At the 2018 Cannes Film Festival (which I attended for the first time under my own accreditation), of the over 4,000 accredited journalists there were only two black American film critics and/or journalists. TWO. Of 4,000. They were Rotten Tomatoes editor Jacqueline Coley and W magazine’s Miriam Bale. Coley detailed her experience, and difficulties, at landing a ticket to Spike Lee’s BlacKkKlansman for IndieWire while Bale was dismayed to find out just how limited their representation was.
I reached out through the normal channels a few weeks before the premiere. Focus Features and Monkeypaw Prods. were polite, but their tickets were exhausted. And unlike most festivals, at Cannes no one can buy a ticket: They are distributed solely on the basis of influence and access. (Just let that sink in for a minute.) This would take ingenuity.
– Jacqueline Coley
Before the new Spike Lee film BlacKkKlansman had its world premiere at the Cannes Film Festival, I wondered which black American film critics would be writing on it. The answer, it turns out, was just me (and one other woman, Jacqueline Coley, who wrote more about her experience getting a ticket to the premiere than on the film itself). I felt that pressure and resented it.
– Miriam Bale
Representation of women, and especially women of color, in all forms and levels of media and entertainment – from who gets to make movies to who gets to write about them – is at the forefront of how information is disseminated. At Cannes 2018, a Women’s March took place organized by a French movement called 5050×2020, which called for 50/50 gender equality in the French film industry by the year 2020. Among the crowd were representatives from feminist and industry pro-equality movements; actresses; filmmakers like Wonder Woman director Patty Jenkins; and last year’s female jury members Kristen Stewart, Marion Cotillard, Ava DuVernay, Léa Seydoux, and Khadja Nin with jury president Cate Blanchett.

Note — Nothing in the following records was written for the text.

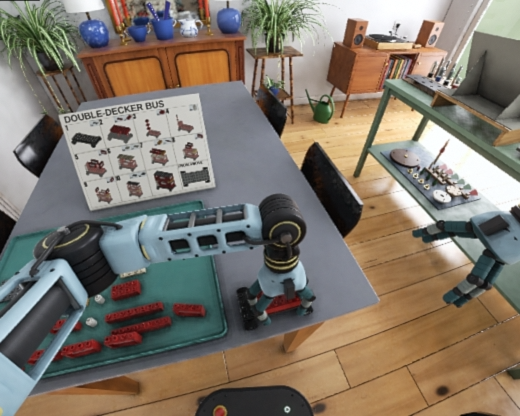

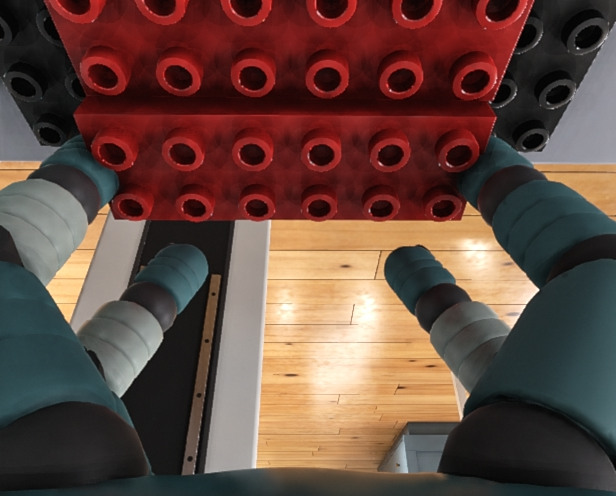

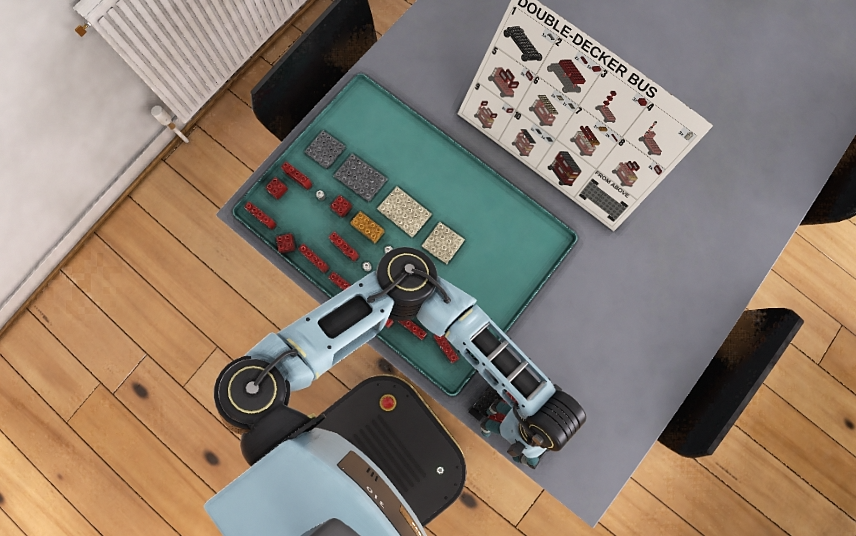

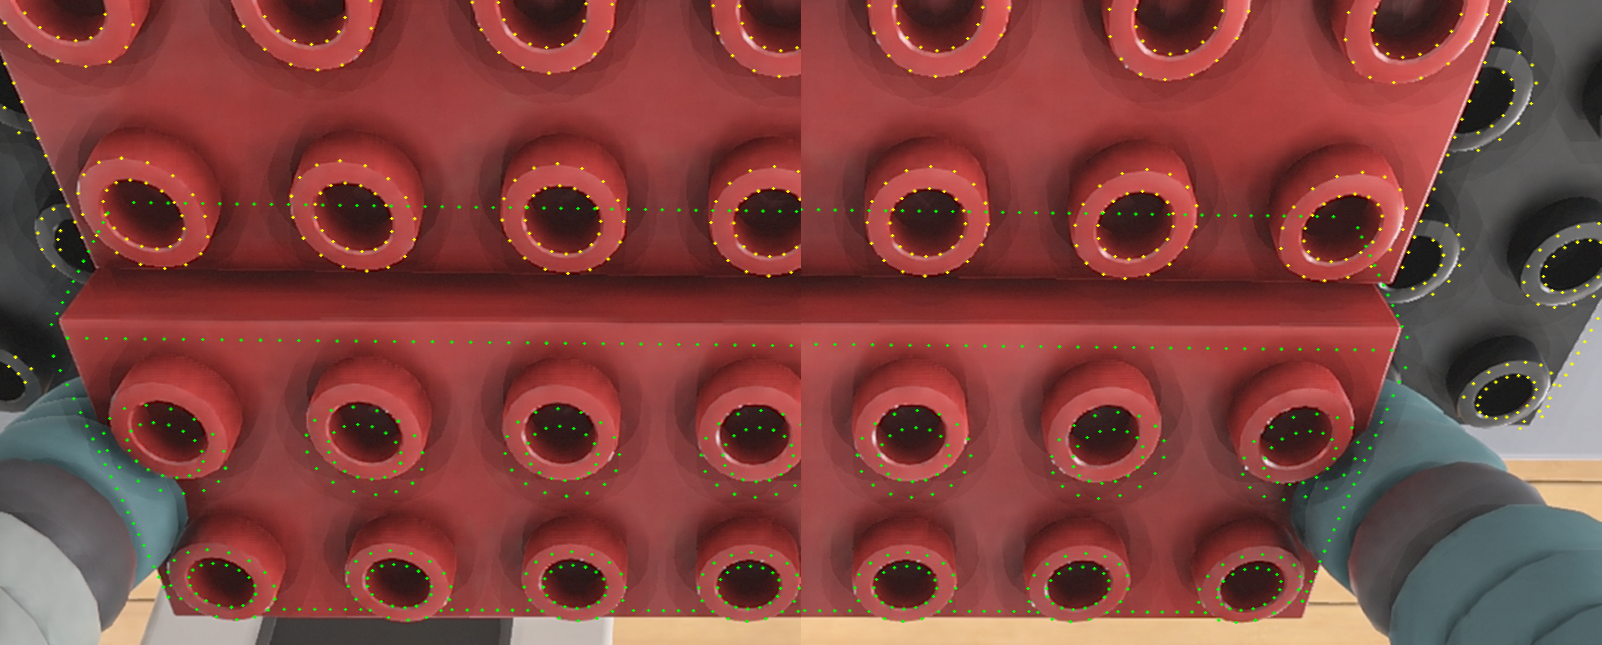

This year, it is my great honor to be able to provide accreditation to writer Valerie Complex to attend her first Cannes Film Festival and to hopefully deliver more cracks to the very white ceiling of the world’s most prestigious cinema soirée. Valerie is a queer woman of color whose voice needs to be raised. She has written for The Playlist, Black Girl Nerds, Harper’s Bazaar and more and is a Rotten Tomatoes-approved critic.
But accreditation was only the first step. For many of those that freelance, getting to a festival across the ocean takes a village of support. Without a cushy outlet that provides those important and costly travel needs like airfare and lodging (if I could, I would fund her myself), Valerie will need assistance to attend. Her participation at this festival is crucial and just a small part of exposing the need for a much more diverse lineup of journalists that get to cover festivals like this.
Please consider helping me get Valerie to Cannes by donating to her GoFundMe page. Representation matters. Diverse voices matter. The festival is right around the corner, May 14 – 25, and any assistance would be enormously appreciated.
UPDATE: She reached her goal! In just 19 hours!! Thank you all, from the bottom of my heart and on Valerie’s behalf.